For dogs with a diagnosis of predatory or fear aggression or a cat with a history of
fear aggression unsupervised interactions put both baby and animal at risk.

As children develop and begin crawling, walking and running a family pet becomes

a natural target of curiosity and investigation including using hands, mouth and
teeth to do so.  Typical behaviors expected in response from a pet are freezing and
avoidance with the same cautions to allow for retreat, supervise interactions and
be mindful of extra consideration for fearful or anxious pets.  Very young children
may not have sufficient motor skills to stroke pets, tending to pat repeatedly or lay
hands on an animal instead.  And while this may often be endured by the pet it does
not mean it is welcome.  Teaching a child the correct way to approach and pet a dog
or cat means having the knowledge to both be able to model the behavior for the
child and to shape it with appropriate intervention if necessary.

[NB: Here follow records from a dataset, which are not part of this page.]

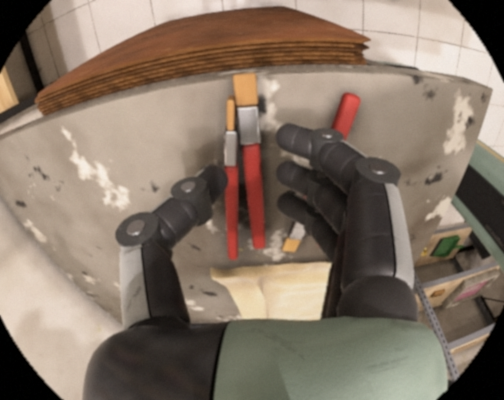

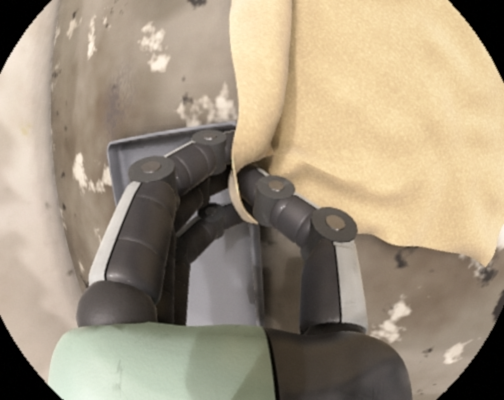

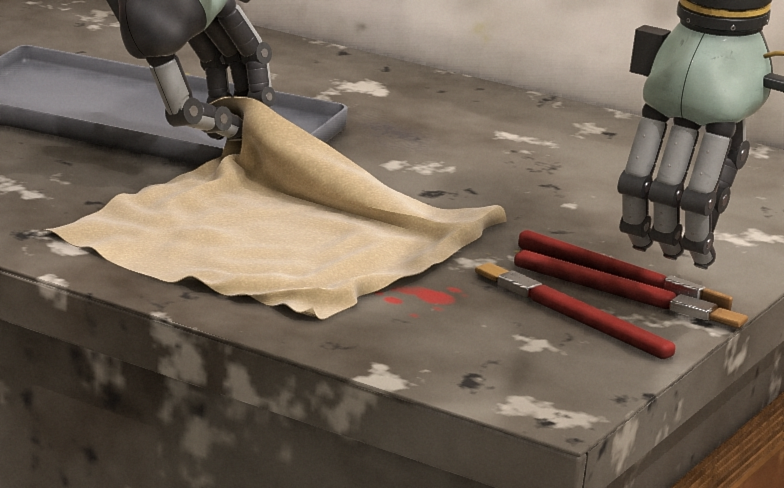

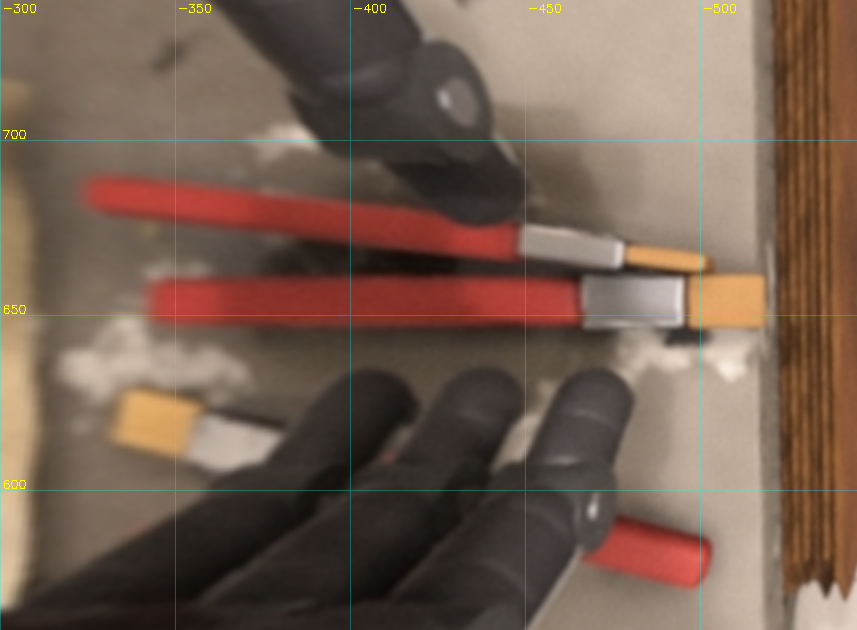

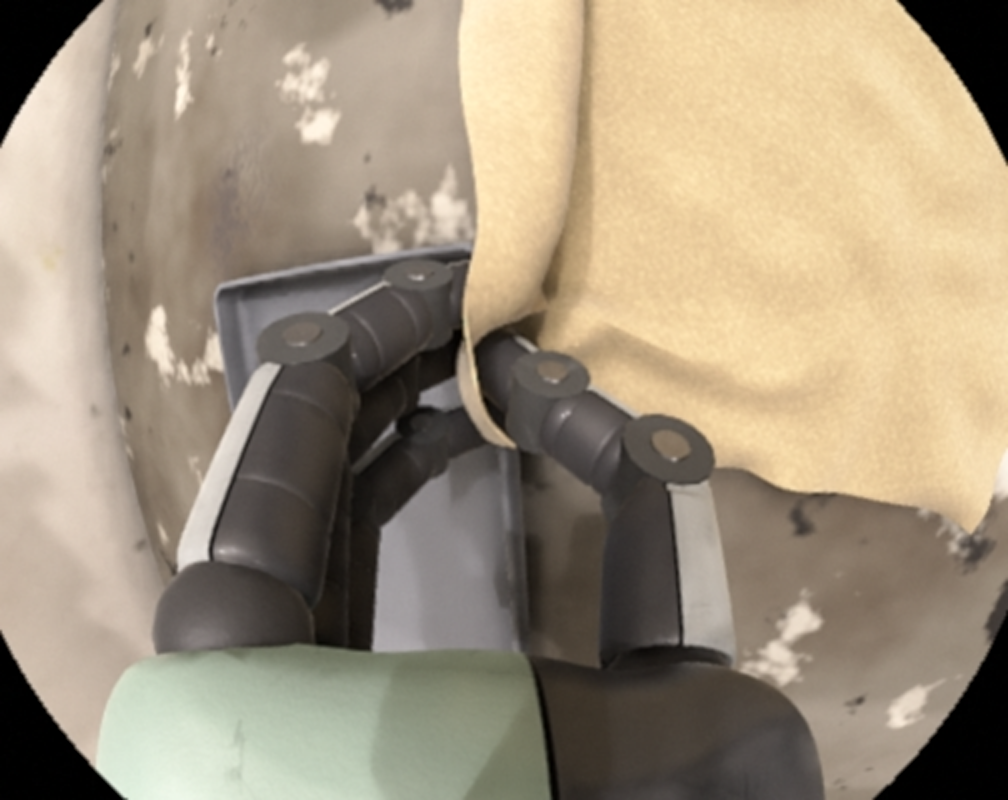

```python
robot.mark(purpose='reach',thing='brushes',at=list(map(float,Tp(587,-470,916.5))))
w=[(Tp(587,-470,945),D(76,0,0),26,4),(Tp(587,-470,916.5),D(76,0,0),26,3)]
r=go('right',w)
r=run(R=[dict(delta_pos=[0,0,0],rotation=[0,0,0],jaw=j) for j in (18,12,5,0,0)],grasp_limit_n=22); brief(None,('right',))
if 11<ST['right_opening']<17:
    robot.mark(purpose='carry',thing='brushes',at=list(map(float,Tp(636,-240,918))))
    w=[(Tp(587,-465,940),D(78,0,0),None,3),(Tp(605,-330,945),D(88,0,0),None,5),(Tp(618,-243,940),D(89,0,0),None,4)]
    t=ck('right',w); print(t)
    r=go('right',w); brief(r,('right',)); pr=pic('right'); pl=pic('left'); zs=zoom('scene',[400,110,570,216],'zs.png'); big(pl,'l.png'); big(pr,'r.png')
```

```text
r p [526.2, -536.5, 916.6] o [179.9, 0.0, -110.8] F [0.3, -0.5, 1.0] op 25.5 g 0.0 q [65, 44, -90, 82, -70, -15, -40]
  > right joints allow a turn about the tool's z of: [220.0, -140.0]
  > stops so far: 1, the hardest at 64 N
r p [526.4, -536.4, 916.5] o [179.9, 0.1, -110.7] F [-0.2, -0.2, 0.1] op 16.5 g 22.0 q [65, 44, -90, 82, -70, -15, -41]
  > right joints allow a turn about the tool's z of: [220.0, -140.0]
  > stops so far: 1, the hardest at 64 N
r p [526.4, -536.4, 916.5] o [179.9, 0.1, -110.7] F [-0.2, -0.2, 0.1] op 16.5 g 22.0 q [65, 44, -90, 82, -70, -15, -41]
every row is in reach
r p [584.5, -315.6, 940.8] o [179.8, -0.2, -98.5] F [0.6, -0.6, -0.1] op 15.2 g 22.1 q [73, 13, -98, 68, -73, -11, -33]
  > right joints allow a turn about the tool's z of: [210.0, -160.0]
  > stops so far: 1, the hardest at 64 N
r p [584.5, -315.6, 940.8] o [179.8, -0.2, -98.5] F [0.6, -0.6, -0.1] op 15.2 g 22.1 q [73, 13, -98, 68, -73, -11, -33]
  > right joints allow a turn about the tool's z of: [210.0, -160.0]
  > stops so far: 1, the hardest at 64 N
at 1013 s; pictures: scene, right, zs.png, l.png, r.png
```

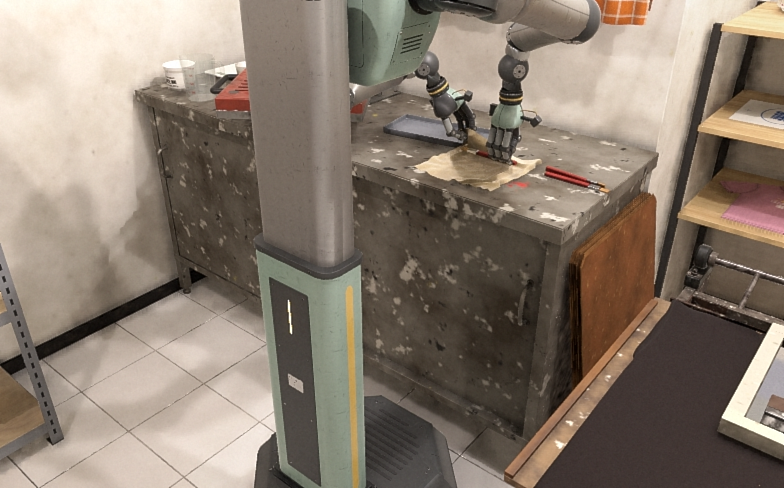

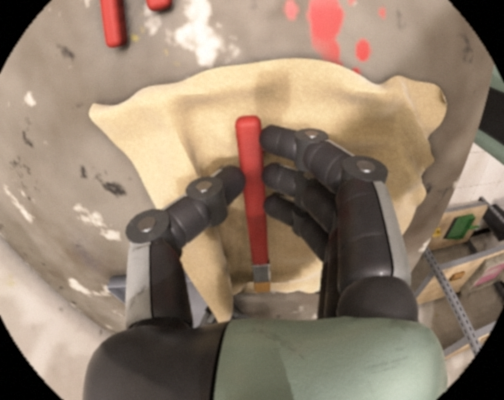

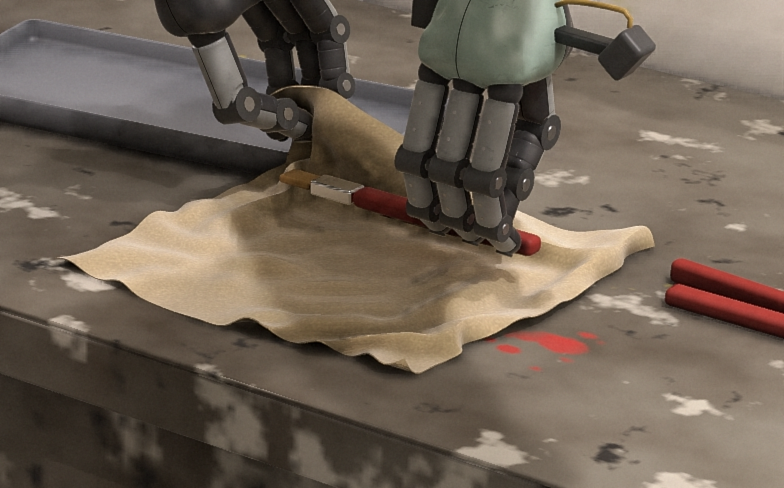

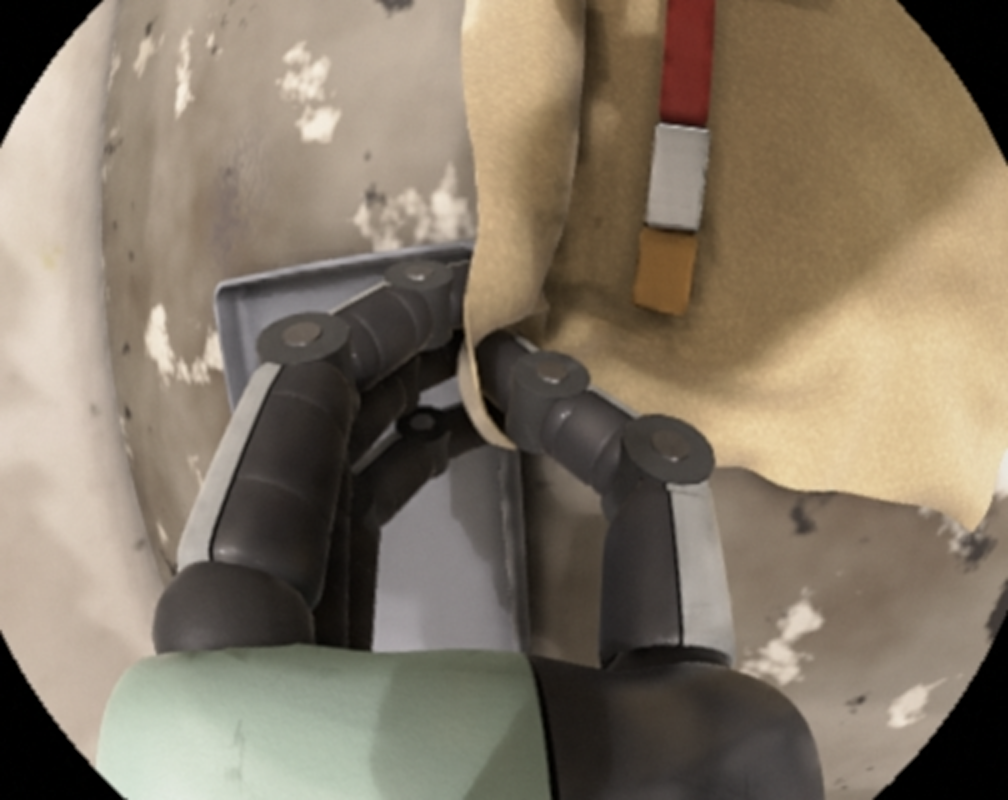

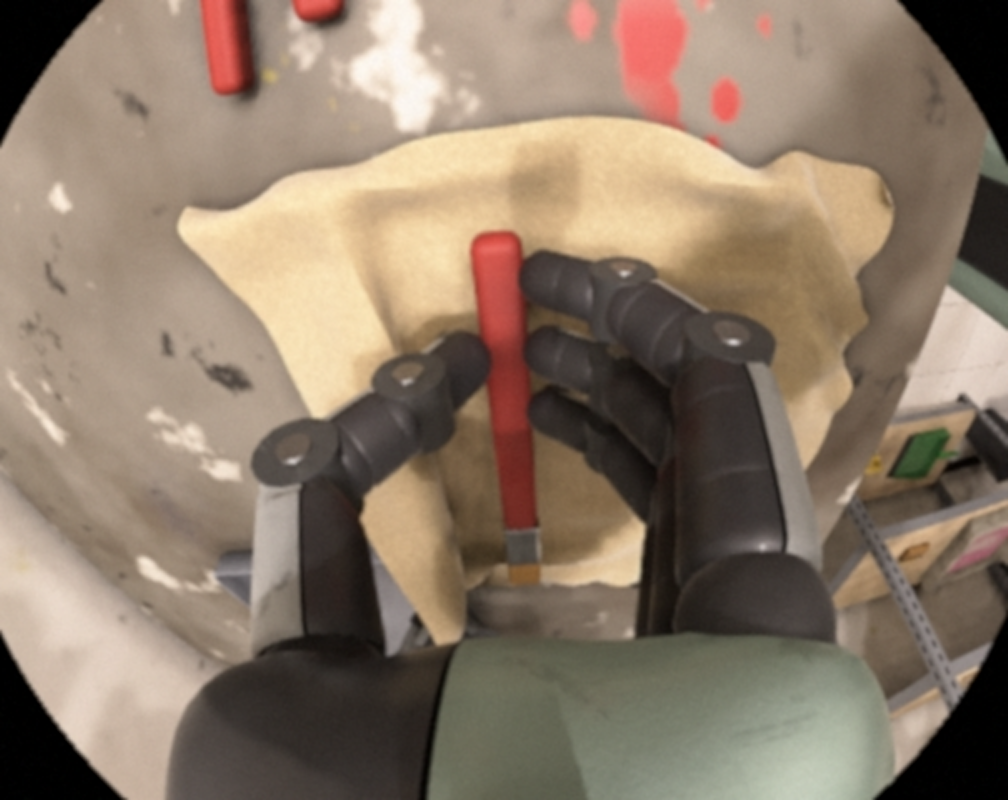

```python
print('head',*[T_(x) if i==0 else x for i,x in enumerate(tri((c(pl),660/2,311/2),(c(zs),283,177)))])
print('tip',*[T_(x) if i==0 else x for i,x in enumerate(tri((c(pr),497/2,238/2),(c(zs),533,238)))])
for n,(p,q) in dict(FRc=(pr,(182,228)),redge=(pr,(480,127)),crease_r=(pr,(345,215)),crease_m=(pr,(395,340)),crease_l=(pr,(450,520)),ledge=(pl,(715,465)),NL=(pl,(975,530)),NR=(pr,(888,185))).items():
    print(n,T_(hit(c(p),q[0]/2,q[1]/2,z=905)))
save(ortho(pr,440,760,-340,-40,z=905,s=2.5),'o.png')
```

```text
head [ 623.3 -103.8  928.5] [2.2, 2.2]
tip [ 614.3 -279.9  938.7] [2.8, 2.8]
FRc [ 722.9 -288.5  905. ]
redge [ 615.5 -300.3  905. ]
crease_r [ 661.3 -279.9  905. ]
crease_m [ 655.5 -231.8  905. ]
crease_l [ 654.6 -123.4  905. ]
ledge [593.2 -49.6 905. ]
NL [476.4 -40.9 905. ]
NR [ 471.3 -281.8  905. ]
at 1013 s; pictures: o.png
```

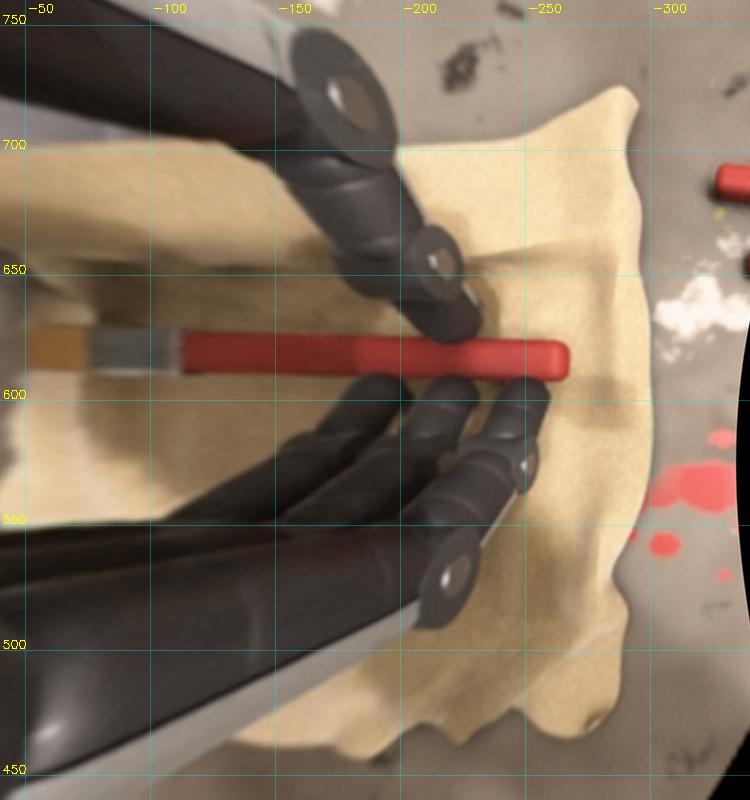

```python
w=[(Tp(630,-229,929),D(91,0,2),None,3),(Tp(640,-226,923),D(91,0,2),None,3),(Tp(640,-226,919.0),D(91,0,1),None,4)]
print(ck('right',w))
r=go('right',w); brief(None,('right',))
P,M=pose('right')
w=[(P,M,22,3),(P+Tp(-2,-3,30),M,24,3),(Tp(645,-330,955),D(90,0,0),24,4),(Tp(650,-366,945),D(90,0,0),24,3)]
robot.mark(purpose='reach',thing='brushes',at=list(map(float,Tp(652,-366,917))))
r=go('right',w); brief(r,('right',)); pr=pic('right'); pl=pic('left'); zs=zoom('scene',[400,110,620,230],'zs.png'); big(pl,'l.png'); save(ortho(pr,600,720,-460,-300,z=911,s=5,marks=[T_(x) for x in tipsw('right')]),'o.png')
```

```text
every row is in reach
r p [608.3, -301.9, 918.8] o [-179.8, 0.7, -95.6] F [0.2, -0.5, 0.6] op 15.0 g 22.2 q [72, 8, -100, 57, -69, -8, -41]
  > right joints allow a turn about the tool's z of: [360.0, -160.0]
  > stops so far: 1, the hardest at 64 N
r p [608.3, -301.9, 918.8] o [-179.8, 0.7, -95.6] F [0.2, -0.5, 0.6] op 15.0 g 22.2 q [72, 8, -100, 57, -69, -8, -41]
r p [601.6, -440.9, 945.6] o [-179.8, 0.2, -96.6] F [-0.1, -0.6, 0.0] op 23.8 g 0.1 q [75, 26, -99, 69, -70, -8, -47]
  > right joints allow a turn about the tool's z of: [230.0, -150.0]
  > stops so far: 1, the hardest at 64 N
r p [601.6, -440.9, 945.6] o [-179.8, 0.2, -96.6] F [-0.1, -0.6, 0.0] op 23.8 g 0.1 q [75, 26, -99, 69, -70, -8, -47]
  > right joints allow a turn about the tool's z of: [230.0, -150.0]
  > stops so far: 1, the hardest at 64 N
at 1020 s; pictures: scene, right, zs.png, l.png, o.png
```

While toddlers and younger children may be fascinated by animals they are

developmentally still egocentric and empathy skills are not developed.  This is
significant for caregivers to be mindful of; we can and should explain how a dog
or a cat might be feeling and what constitutes humane handling but we need to
remember that this will bear continued repetition and supervision to be absorbed
and applied. A look at 2-3 year olds from a French study showing how young
children and their pet dogs communicated (Millot, Filiatre, et al. 1988) finds that
children approach their dogs twice as frequently as the dog approached the child.
The researchers  found that agonistic –social behavior relating to fighting, were
associated more frequently with 2 and 3 year old children.  These behaviors
relating to fighting were usually met (61%) with the dog usually retreating or
showing appeasing behavior.  Similarly children showed retreat more frequently
than returning a threat when a dog displayed threat or aggressive behavior
toward them.

Warning signs and what to do about them:  Signs that an animal is not
handling the addition well include sudden changes in behavior, including
withdrawal, vigilance, patrolling behavior and increased or different vocalizations,
changes in sleeping patterns including duration and locations, increased reactivity
in specific or general circumstances, anxiety when around the child or signs of
fearful or defensive aggression around the child. These are clear and significant
signals of stress, discomfort and unease.  It is vitally important that the owner first
and foremost manage the situation by removing the stressor which is most
probably  inappropriate interactions between child and pet.  Avoid punishment to
reduce stress and lessen aggression and begin a careful program of behavioral
modification.

Working with a well trained professional is the most ideal solution.  Taking the time

to learn, appropriately supervise and manage the situation needs to be immediate
to ensure everyone’s safety.

This article is an original work and is subject to copyright. You may create a link to
this article on another website or in a document back to this web page. You may not
copy this article in whole or in part onto another web page or document without
permission of the author. Email inquiries to info@animalbehaviorist.us

References:
Scareltt, J.M., Salman, M.D., New, J.G., Kass, P.H. (1999) Reasons for Relinquishment of
Companion  Animals in U.S.  Animal Shelters: Selected Health and Personal Issues. Journal
of Applied Animal  Welfare Science, 2(1), 41-57.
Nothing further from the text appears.